以前と同様に2段がまえです。cppですが、内容は全てCスタイルなのはいつもの事ですので気にしないでください。

#include “SoSharedLibDefs.h”
#include “SoCClient.h”

この2点のヘッダファイルのリンクは忘れてはいけません。

#include <zlib.h>

今回は上のファイルへリンクします。ダイナミックライブラリをリンクしていますので、一行書いとけば良いだけです。ヘッダファイル自身をプロジェクトに追加する必要はありません。

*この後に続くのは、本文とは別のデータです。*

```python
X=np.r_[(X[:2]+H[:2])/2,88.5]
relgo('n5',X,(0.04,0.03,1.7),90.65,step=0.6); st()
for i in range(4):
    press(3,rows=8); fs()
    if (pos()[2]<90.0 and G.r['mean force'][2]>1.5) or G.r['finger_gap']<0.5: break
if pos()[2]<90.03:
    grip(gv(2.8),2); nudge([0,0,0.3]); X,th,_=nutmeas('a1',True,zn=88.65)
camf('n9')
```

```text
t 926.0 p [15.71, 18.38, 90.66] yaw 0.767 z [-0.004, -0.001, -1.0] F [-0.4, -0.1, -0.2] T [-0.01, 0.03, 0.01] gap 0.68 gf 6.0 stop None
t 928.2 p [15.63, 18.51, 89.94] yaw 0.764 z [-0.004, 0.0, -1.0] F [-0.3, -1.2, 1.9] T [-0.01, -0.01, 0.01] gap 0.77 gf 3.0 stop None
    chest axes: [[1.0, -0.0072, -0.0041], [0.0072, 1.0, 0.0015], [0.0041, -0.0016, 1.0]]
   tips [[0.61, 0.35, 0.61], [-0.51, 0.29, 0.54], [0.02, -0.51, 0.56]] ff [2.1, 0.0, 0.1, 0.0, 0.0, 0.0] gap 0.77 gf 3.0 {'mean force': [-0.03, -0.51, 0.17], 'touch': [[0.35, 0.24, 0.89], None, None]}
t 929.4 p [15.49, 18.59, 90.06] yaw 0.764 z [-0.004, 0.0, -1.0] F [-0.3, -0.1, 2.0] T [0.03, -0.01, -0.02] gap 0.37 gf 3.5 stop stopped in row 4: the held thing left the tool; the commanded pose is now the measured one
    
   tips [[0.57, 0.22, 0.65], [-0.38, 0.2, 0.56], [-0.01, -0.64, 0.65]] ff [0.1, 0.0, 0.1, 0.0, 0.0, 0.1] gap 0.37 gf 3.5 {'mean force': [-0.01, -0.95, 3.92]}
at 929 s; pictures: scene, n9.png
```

続くルーチンはzlibのお手本通りの構成ですのでzlibホームページを確認してください。
直接ExtendScriptからアクセスする「comp_def」は以前のbase64の時の構成とほぼ一緒です。今回も特にreturnするものはありません。ファイルからデータを読み込み、ファイルへと書き出していますので。
base64の時はファイルストリーム上で処理していましたが、今回はバッファ上で処理しています。バッファの容量はCHUNKを調節してください。大きなデータを扱う必要が無ければこれぐらいで十分です(十分すぎます)。

一方、ExtendScript側はというと、

var libPath = “/deflate.framework”;
var libdef = new ExternalObject(“lib:” + libPath);
libdef.comp_def(“cvtfile.txt”);
libdef.unload();

今回も出来上がったフレームワークは起動ディスクの第一階層に置いておくとして、上記の様になります。
フレームワークのパスを指定して、圧縮かけたいファイルを引数にファンクションを呼び出して、フレームワークをアンロードするという具合です。ちなみに圧縮されたデータは「tmp_file.txt」です。このファイルにヘッダとかフッタをつけて体裁を整えてあげればzipファイルと同じものになります。圧縮率は当然zip処理した時と同じです。バイナリエディタで覗けばデータ自体は同じ状態になっています。

bin_comp.png

一応、バイナリエディタで覗いてみます。左がzipファイル。右側がフレームワークが生成したファイルです。zipファイルよりも容量が小さくなっているのはヘッダ+フッタの分だと思われます。
最後に、Xcodeのプロジェクトも置いておきます。versionは3.2.2、GCC4.2.2ですがGCC4.0でもコンパイルは通ると思います。